The fund of sprightly anecdote, by which Vasari illustrates the character of both artist and patron, the lively pictures he presents of the Italian life, and customs, of the time, and his frequent references to important social and political events, let us into the history, and the spirit, of the Italian renaissance. We become familiar with the great men, hear them speak, see them act. When we have finished "The Lives," we have learned more of the springs that moved men's minds in those days, than we can learn from any ordinary history of the period. Indeed, it may be safely said that one must have read Vasari, fully to appreciate certain sides of the renaissance.

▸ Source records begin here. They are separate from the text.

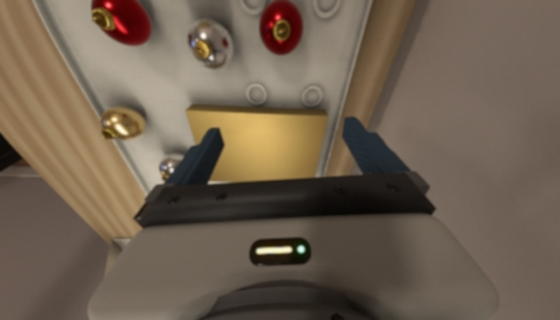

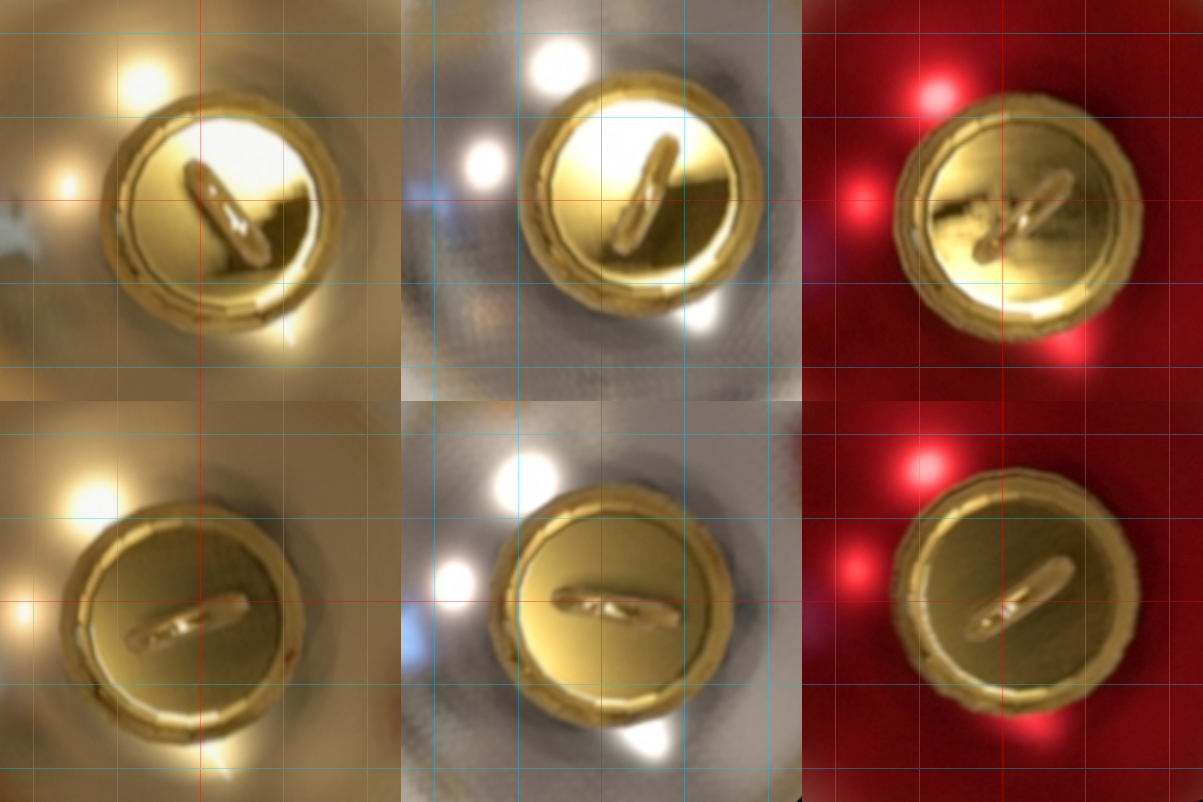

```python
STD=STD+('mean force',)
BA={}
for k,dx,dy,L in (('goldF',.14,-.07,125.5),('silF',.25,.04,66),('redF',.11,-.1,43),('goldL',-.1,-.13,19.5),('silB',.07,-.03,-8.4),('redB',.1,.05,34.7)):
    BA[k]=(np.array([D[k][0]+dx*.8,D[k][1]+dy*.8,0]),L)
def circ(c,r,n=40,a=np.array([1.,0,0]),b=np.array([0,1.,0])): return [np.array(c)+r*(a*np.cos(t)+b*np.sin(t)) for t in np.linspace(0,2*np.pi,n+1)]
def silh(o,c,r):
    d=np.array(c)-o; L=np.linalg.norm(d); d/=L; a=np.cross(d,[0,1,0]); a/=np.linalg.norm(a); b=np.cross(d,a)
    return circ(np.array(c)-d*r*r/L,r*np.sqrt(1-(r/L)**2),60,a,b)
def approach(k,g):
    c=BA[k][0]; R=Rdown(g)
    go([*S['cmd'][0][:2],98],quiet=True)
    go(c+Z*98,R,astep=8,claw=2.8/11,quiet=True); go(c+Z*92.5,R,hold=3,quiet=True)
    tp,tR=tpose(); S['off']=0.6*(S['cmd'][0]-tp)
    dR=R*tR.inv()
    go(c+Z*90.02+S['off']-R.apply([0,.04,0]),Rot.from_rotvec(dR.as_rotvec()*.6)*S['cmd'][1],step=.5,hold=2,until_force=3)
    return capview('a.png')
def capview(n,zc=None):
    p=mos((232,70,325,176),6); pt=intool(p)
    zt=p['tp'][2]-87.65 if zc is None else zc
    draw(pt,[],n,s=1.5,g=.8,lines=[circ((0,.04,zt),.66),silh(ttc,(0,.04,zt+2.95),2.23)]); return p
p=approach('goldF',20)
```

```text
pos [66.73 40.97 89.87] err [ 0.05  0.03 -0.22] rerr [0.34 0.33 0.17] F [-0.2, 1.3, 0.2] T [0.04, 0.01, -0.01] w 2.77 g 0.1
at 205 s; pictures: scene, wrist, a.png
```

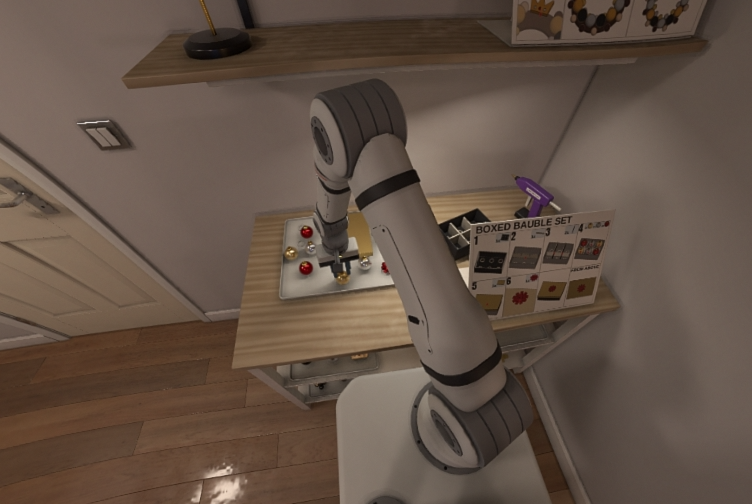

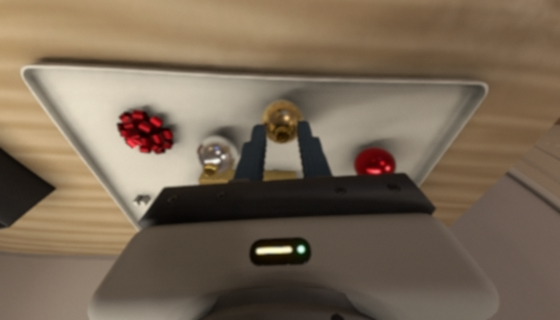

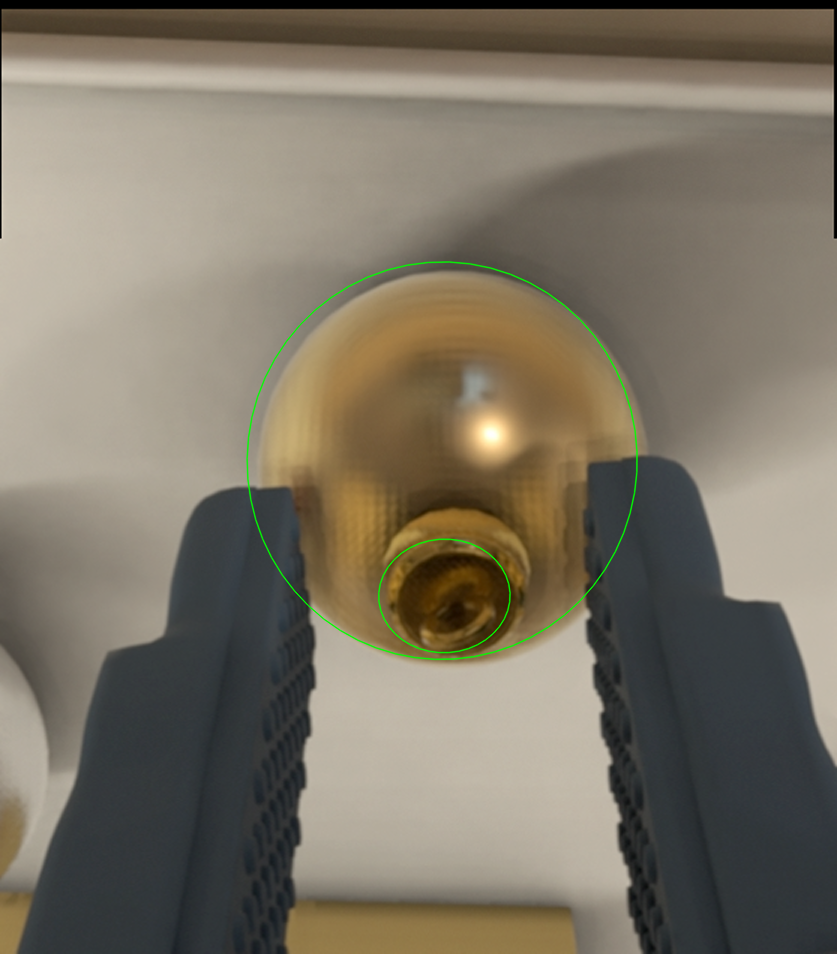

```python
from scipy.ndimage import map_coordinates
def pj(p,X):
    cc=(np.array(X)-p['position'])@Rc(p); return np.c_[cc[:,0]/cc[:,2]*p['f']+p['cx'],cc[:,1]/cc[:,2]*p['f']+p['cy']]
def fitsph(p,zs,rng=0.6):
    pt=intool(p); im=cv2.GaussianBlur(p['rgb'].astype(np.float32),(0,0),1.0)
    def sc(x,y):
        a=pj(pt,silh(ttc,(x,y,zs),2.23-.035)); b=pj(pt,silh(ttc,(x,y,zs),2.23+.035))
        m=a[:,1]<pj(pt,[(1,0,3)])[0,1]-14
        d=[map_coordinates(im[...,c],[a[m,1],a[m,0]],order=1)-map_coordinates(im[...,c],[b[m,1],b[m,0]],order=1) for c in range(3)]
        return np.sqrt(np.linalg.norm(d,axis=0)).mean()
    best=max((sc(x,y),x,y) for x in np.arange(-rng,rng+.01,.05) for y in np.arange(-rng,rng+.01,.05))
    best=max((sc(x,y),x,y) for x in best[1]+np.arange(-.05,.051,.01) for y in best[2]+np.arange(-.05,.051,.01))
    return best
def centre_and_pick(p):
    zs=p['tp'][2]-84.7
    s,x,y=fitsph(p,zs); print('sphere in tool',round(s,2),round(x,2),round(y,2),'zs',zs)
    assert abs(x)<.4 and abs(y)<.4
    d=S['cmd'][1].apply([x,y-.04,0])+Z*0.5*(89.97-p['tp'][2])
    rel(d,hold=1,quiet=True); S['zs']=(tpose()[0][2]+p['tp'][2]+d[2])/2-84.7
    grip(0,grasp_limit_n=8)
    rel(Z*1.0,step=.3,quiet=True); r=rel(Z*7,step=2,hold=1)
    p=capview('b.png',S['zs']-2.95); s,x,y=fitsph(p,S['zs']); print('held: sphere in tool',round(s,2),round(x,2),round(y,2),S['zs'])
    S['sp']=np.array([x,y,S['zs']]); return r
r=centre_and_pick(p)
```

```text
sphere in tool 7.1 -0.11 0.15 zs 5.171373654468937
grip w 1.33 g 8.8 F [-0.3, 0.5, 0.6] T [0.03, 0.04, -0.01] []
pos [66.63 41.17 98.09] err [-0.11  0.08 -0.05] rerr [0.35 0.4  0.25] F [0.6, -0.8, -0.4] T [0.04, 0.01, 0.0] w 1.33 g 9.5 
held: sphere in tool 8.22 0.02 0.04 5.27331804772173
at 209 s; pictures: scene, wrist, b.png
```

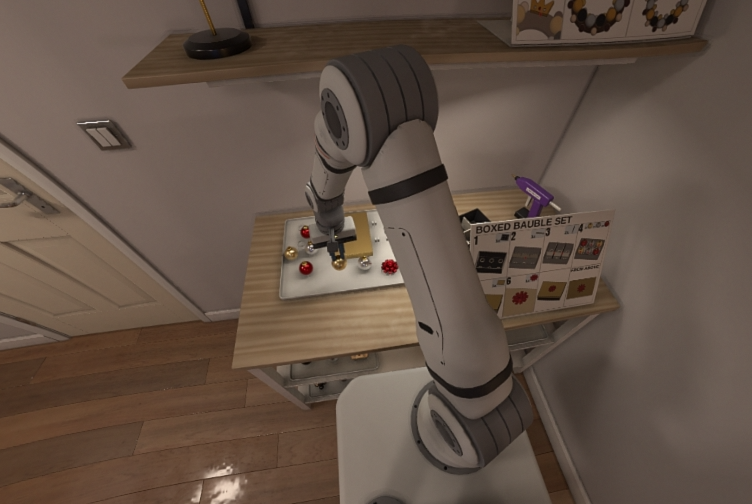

His simple style wins our favor. From the first page, we feel secure of his truthfulness, and of his honesty of purpose. He is modest, too, and always Christian. He glorifies great men; but much more God, whose work they are. As we read of his relations with Salviati, Angelo, Gherardi, and the Medici, we cannot but be moved by the warmth of his friendship, his kindness of heart, his lively sense of gratitude; but these rare good qualities do not impress us more than does his constant, manly sense of religion. His acts gave proof of the sincerity of his words. When he had become easy in fortune, he built, at his own expense, and endowed a chapel and decanate in the Deanery at Arezzo, painting the chapel with his own hand. Therein he lovingly entombed the bodies of his father, mother, and immediate relatives. This work he did, "as an acknowledgment (although but a small one) of the Divine goodness, and an evidence of his thankfulness for the infinite favors and benefits which God has vouchsafed to confer upon him."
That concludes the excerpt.